Week three on the job at Guigal was basically all about fermentation and extraction. We finished Domaine Guigal’s harvest on Thursday and the negociant grapes came in until Sunday. We would have finished sooner; however, rain forced us to cancel Wednesday’s harvest.
… a refactometer, which measures the potential alcohol level of incoming grapes. The meter measures the reflection of light in a sample grape must, which is affected by the changing sugar content. This year’s harvest came in roughly between 12.5% and 13.5% potential alcohol. In theory, according to viticulture and vinification characteristics in the Rhone Valley, the higher the alcohol level, the better the harvest, up to about 14%. This differs in Burgundy, for example, where the focus tends to be more on acidity.
… a little over 2 tons of table sugar, the same thing you may put in your coffee in the morning. However, this sugar is used for chaptalization, which is the process of adding sugar to the must in order to increase the alcohol level. As most of you probably know the yeast cells feast on sugar, producing CO2 and alcohol as a byproduct. So the more sugar the yeast has to eat, the more alcohol will be produced. Although at a certain temperature and alcohol level, the yeast will die and fermentation will cease, even if sugar remains in the must. This of course must be avoided as Guigal makes strictly dry wine. Based on the refactometer reading, among other measures, Philippe and Marcel Guigal will decide whether or not to chaptalize.

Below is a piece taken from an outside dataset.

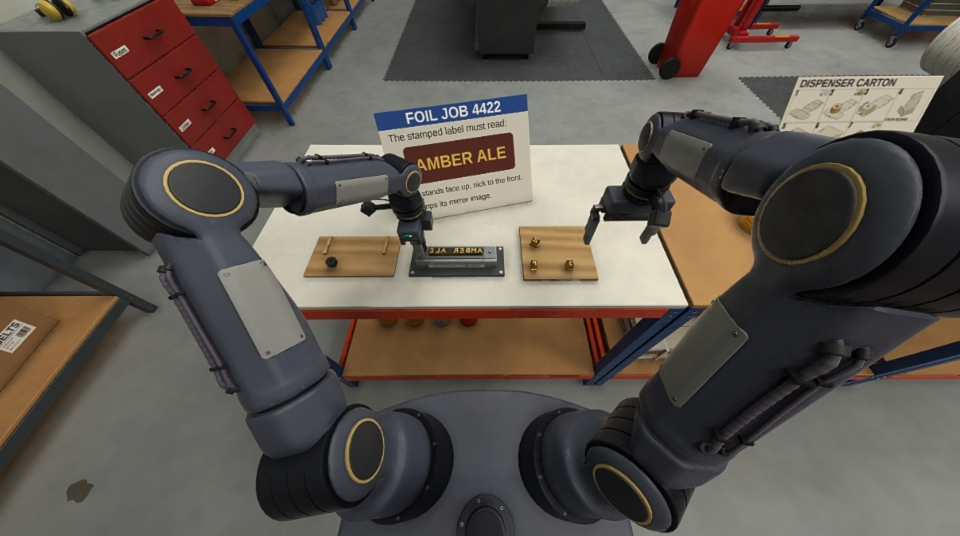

… a density meter. Every day we must measure the density of the must and fermenting wine. As a reference, at 4 degrees Celsius H2O has a density of 1,000 grams per liter. At 20 degrees Celsius pure ethyl alcohol has a density of 789 g/l. As a gross simplification the must enters the tank with a density of around 1,100 g/l. As fermentation commences, the sugar content drops and the temperature rises. Additionally, the resulting density slowly drops and the alcohol level slowly rises. Within about one week the density reaches roughly 990 g/l, meaning that all of the sugar has been consumed and the alcoholic fermentation is completed.
… oak barrels filled with Condrieu white wine that is well into the fermentation. In order to ensure proper balance and structure in the resulting wine, the temperature must be cooled. A hot ferment would impart unwanted characteristics.
… a “turbo pigeage” pump resting in between extractions. Based on the the density readings, daily tastings, and other analyzes, the Guigals will decide how much extraction to carry out for each individual fermenting vat. In a very brief and general sense, extraction is the process of mixing the upper level cap (grape skins and seeds) with the lower level juice or wine. Generally speaking the most extraction is done at the peak of the fermentation when the yeasts are most active. The least extraction is done after fermentation is completed and when maceration ensues. Extraction is essentially only done for red wines, as the process requires the interaction between the juice or wine and the grape skins, seeds, and sometimes stems. In this particular case turbo pigeage is the process of pumping the juice/wine from just below the cap, over the cap. The process is similar to “pumping over”; however, the exact technique and mechanics are different and in the case of pumping over, the juice/wine is typically pumped from the bottom of the vat.
… the turbo pigeage in action!
… a liquid nitrogen tank. Another extraction technique. Nitrogen gas is pumped into the must from the bottom of the vat, generating bubbles, which force the juice up through the cap.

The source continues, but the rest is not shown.